Take everything with a grain of salt as the finalized regs were JUTS released today. 

Thoughts: 

1. The IRS issued a safe harbor of 250 hours to offer some clarification. Meaning spend 250 hours on rentals(s) no questions asked qualify for 199a 20% pass-through deduction. 

1a. To qualify for the safe harbor you need to keep a seperate bank account/books for the rental enterprise (which you should be doing anyway if you utilize LLCs)

1b. As noted before NNN properties don't qualify at all

1c. Possible separation of commercial and residential holdings

2. Many professionals are still leaning toward a fact that IF you spend LESS than 250 hours, you still fall under a facts and circumstances test with regard to if your rental(s) qualify. 
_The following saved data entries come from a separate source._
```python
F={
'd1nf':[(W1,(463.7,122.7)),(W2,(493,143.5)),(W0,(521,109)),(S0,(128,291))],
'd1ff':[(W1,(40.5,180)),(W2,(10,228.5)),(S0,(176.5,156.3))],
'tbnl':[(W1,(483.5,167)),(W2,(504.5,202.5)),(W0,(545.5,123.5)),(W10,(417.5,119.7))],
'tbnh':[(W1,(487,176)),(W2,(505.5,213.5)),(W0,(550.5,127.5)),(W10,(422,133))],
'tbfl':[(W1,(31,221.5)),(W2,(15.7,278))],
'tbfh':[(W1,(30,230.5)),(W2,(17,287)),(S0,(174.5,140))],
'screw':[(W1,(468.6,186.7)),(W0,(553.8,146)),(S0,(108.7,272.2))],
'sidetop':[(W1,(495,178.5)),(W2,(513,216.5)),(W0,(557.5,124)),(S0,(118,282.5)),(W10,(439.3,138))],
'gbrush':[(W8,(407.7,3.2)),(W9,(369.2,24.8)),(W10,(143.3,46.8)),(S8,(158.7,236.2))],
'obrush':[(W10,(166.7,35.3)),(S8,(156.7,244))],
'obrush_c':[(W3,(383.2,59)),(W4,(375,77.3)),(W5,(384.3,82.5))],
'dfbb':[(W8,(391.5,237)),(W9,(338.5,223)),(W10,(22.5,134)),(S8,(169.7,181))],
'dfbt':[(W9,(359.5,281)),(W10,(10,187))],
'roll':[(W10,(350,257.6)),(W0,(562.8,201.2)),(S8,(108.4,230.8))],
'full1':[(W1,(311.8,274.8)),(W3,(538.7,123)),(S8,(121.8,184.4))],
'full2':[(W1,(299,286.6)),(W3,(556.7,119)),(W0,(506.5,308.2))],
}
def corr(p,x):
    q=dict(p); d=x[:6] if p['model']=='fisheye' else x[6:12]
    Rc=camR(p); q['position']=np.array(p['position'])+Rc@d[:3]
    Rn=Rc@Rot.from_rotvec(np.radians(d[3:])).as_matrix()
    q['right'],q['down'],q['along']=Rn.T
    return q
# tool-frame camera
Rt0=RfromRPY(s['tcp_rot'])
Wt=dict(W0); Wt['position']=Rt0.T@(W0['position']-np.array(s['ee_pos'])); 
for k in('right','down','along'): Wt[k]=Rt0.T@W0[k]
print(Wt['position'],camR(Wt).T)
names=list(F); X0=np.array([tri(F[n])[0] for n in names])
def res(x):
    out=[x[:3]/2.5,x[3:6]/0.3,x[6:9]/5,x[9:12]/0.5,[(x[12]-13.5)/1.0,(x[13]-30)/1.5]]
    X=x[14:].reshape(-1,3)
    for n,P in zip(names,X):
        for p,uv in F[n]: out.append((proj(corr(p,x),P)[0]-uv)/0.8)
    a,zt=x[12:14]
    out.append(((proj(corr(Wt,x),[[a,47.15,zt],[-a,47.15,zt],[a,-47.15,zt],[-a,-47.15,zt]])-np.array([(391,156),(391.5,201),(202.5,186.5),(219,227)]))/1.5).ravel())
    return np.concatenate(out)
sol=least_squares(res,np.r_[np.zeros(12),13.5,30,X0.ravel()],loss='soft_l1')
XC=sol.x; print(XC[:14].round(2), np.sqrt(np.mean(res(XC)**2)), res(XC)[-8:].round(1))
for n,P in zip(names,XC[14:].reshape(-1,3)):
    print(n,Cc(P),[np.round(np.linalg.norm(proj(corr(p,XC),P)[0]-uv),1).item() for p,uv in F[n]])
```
Full IRS regs related to rentals below: 

In determining whether a rental real estate activity is a section 162 trade or business, relevant factors might include, but are not limited to (i) the type of rented property (commercial real property versus residential property), (ii) the number of properties rented, (iii) the owner’s or the owner’s agents day-to-day involvement, (iv) the types and significance of any ancillary services provided under the lease, and (v) the terms of the lease (for example, a net lease versus a traditional lease and a short-term lease versus a long-term lease).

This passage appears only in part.